The Residential Landscape

The residential landscape tends to vary by type and size in terms of the necessity of a professional landscape architect. A professional design from a landscape architect is certainly a great benefit for a homeowner, however there are instances where the fees may seem like they are higher than the net worth of the expertise provided. With this in mind, I have outlined a few considerations for the homeowner in the design of a residential landscape.

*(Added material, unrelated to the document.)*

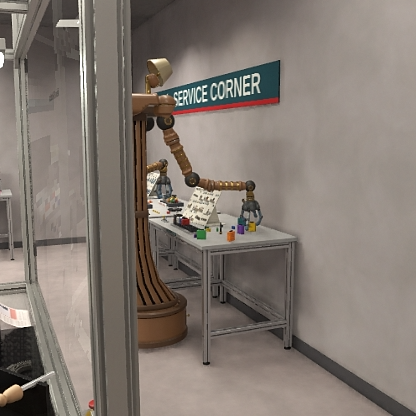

1. Context-Sensitive Landscape: The selection of plant material and other landscape components should reflect the context of the regional and individual site. For example in an arid climate such as Colorado Springs, the plant material must be drought resistant and responsive to the soil conditions of the site. The landscape must be cohesive with the architectural components and features of its adjacent surroundings.  The mulch, or ground plane, should be selected based on wind and migration. The color and general aesthetics of all landscape components should also be accounted for, but aesthetics should not take precedence over functionality and maintenance considerations.

2. Consider Maintenance: Many designers, both amateur and professional, will make the mistake of over-engineering the landscape design. Elements will be forced into the landscape for reasons beyond necessity.  One major example of this is in the landscape edging (see prior blog post “Landscape Edging: Which Variety Should I Use“.  Ornamental edging will often be included in odd places where it is not warranted, such as along a sidewalk.  Another example of over-engineering is the use of multiple types of mulch and ground plane material that often create points of conflict, as referenced in the previous blog post “Landscape Design: Transitions in the Ground Plane“.

3. Know Your Turf Grass: There are many varieties of turfgrass that are often incorrectly used in the landscape.  For all types of turfgrass, careful design considerations are imperative in terms of the area’s function and space allotted.  The depth of turfgrass should always be designed with the irrigation patterns in mind.  When the depth is not considered, the results often include over-watering and poor turf growth. The function of the turfgrass area is also critical and a common mistake is to force a warm-season, low water-use turf in an area where there is frequent foot traffic.  Most low water-use turf grasses can not withstand high amounts of foot traffic.  Conversely, filling a large area where passive foot traffic occurs with cool-season, high water-use turf grasses is also wasteful in terms of water and maintenance time.

Ornamental grass is an effective material to soften the appearance of the base of a wall.

4. Turfgrass and Vertical Elements:  A common mistake made in the residential landscape is requiring the end-user, the homeowner, to use a lawn trimmer to finish the weekly maintenance of a lawn.  From my experience when I was a kid, it was always the worst part of “mowing the lawn“. The best lawns to maintain were the lawns where a lawn trimmer was not needed.  Due to my childhood experiences of maintaining lawns, I am very cognizant about designing turfgrass near vertical elements.  Vertical elements include fences, walls, steps, boulders and basically anything that you may otherwise need to use a lawn trimmer around.  Avoiding these elements in the design could be the easiest way to simplify your lawn mowing experience.  It can be as simple as providing a six-inch buffer of mulch between the lawn and the vertical element or as elegant as locating a planting bed.  For fences, I find that the best minimalist approach is to provide 18” between where day lillies and ornamental grasses can provide a beautiful transition from the fence to the lawn.